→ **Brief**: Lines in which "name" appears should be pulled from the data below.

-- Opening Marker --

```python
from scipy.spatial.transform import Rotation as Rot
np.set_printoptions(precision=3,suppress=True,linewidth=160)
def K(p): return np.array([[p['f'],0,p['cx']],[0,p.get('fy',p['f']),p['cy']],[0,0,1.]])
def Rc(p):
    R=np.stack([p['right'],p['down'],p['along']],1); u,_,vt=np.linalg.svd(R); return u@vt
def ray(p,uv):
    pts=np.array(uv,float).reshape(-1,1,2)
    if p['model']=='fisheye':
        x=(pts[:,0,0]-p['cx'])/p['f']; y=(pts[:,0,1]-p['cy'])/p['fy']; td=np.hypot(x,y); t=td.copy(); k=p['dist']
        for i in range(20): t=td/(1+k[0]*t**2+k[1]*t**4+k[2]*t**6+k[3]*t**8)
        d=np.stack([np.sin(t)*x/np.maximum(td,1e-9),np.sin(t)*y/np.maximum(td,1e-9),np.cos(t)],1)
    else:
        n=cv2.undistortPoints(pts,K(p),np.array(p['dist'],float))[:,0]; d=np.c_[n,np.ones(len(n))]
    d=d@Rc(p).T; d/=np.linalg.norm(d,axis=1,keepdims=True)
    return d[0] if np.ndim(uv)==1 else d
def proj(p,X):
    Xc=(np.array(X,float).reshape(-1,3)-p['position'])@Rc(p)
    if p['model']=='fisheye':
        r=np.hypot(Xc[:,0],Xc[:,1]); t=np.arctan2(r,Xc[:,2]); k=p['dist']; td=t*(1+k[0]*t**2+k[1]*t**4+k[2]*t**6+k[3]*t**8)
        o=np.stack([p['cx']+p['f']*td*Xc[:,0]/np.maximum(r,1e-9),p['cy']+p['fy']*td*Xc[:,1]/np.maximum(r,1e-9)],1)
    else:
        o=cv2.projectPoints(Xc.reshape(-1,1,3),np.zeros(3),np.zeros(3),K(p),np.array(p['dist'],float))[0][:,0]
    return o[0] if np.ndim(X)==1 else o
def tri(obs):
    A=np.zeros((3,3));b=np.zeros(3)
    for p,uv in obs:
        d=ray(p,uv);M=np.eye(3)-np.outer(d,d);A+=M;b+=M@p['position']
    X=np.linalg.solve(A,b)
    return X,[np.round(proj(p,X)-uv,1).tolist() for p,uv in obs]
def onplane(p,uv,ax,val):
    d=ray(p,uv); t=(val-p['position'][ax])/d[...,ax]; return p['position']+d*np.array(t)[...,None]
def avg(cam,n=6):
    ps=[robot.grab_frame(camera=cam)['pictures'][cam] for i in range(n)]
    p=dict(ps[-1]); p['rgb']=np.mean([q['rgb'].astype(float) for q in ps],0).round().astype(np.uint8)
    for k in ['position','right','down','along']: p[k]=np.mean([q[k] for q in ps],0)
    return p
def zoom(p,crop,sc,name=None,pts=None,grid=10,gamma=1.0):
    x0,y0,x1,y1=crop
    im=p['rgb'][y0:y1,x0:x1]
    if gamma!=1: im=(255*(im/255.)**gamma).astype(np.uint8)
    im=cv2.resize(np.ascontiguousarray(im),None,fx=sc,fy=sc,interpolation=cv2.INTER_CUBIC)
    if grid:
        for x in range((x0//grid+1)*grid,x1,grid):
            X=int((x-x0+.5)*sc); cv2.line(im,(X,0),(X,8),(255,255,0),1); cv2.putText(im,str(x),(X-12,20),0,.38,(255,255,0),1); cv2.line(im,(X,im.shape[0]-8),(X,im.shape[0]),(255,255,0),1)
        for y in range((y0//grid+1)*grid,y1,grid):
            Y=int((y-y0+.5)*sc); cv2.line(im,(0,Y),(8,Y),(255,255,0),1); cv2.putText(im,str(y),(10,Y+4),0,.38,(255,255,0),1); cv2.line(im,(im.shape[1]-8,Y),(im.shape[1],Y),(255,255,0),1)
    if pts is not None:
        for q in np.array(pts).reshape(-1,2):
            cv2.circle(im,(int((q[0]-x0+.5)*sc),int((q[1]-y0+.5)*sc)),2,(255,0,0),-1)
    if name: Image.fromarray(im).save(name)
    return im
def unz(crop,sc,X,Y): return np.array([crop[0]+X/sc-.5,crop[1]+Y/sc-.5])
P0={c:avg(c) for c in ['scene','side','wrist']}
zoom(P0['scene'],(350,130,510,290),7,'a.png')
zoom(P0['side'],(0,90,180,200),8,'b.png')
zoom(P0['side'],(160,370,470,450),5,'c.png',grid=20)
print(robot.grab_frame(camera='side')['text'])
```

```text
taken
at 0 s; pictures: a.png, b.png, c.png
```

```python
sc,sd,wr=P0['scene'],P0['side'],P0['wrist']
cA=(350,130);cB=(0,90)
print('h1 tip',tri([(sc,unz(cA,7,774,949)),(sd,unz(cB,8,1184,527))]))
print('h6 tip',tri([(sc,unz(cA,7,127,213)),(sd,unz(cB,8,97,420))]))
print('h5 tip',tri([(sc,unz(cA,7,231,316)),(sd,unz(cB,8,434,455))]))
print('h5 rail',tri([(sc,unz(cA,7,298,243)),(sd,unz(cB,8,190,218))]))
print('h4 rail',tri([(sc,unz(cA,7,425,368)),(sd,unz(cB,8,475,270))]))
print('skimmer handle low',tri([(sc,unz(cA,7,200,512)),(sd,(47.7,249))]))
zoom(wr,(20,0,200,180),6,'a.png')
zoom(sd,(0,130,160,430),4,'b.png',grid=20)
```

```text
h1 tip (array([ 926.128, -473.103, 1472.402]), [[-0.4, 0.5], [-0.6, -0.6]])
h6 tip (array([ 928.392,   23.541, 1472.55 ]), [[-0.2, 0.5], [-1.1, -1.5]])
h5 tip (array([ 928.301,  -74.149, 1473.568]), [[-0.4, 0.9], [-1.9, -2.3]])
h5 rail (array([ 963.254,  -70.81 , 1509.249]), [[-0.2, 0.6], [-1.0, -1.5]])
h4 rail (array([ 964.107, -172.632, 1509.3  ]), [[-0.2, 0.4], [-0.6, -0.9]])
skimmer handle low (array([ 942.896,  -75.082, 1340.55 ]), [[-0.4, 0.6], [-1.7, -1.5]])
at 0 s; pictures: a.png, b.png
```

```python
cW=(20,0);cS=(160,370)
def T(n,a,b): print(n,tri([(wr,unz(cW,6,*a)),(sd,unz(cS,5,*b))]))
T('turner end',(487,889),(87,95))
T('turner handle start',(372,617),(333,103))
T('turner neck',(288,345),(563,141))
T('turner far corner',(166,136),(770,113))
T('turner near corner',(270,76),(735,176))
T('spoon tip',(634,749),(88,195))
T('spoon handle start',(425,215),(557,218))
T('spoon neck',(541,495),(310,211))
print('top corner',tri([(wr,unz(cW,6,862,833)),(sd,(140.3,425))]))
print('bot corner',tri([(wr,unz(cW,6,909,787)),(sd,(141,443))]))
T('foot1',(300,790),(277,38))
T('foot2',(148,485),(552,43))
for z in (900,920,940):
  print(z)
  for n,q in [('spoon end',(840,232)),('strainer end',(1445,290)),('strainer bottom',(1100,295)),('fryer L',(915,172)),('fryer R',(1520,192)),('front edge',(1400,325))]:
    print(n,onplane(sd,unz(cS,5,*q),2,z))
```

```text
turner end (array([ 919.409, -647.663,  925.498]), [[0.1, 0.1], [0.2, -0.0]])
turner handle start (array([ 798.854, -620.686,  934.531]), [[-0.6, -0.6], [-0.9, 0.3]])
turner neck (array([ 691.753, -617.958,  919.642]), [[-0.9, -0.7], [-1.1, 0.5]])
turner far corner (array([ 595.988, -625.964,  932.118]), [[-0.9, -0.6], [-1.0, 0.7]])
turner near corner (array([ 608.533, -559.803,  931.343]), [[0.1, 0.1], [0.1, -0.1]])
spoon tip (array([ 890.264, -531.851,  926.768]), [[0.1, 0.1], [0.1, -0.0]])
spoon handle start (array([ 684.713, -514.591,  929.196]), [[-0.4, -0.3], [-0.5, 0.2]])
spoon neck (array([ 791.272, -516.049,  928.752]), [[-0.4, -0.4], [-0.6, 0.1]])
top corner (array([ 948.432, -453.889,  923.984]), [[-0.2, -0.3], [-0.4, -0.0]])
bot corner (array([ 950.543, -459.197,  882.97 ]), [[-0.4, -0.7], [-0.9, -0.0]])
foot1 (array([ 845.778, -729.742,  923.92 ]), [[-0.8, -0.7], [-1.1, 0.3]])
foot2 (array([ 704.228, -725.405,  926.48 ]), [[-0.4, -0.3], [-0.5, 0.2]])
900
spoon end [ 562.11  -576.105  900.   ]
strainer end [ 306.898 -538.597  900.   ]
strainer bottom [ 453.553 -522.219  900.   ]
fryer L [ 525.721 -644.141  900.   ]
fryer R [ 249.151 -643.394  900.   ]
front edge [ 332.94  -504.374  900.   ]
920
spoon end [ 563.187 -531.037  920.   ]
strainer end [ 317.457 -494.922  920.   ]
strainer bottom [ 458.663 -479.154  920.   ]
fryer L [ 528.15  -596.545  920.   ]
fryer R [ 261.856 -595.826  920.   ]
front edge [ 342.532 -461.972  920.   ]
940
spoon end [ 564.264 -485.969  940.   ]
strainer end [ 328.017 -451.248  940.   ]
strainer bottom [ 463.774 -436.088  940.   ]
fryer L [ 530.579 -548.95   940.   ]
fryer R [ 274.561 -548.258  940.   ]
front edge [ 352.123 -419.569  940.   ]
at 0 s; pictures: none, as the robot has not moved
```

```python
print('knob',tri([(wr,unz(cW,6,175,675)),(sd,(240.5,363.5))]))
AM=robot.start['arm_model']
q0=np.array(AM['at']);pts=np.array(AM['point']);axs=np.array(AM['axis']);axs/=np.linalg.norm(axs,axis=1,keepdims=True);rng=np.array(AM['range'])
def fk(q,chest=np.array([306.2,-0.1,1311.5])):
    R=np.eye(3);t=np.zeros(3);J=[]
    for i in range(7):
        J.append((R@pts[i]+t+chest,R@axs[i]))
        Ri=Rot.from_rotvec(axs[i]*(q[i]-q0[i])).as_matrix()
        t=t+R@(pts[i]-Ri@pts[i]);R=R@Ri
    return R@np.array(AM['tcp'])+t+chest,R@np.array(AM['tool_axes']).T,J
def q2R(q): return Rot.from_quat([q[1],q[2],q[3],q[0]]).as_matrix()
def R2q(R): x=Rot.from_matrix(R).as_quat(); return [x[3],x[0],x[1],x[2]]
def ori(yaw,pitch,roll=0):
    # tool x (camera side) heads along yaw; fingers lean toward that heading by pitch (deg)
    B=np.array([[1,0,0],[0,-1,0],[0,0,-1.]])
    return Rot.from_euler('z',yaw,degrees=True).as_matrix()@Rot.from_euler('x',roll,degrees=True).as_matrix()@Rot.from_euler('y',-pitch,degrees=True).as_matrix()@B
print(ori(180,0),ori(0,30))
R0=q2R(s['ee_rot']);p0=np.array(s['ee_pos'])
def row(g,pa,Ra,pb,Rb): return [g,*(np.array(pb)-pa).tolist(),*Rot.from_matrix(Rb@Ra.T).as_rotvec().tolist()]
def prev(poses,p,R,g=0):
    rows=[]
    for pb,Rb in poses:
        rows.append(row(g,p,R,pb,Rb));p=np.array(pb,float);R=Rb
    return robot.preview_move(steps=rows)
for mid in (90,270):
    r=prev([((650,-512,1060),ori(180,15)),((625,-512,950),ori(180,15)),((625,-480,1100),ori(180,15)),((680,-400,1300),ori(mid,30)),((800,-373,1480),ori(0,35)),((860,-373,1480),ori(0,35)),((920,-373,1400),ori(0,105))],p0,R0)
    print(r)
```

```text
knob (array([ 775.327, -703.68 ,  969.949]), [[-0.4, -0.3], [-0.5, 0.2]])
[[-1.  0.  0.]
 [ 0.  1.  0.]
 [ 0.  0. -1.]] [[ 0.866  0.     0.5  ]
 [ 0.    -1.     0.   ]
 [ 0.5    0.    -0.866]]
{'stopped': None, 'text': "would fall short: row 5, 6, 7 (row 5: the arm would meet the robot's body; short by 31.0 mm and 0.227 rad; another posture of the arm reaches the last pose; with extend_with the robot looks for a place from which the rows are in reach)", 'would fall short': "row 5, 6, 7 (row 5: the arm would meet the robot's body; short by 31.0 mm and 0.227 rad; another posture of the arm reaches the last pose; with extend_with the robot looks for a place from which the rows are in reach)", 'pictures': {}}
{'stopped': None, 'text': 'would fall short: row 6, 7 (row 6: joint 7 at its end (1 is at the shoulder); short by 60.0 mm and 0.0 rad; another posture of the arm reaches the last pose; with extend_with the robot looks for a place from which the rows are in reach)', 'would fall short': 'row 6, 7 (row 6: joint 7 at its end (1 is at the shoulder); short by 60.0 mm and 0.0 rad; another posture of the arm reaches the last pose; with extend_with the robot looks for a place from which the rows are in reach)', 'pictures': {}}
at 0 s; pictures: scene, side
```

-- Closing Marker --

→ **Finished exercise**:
def zoom(p,crop,sc,name=None,pts=None,grid=10,gamma=1.0):
    if name: Image.fromarray(im).save(name)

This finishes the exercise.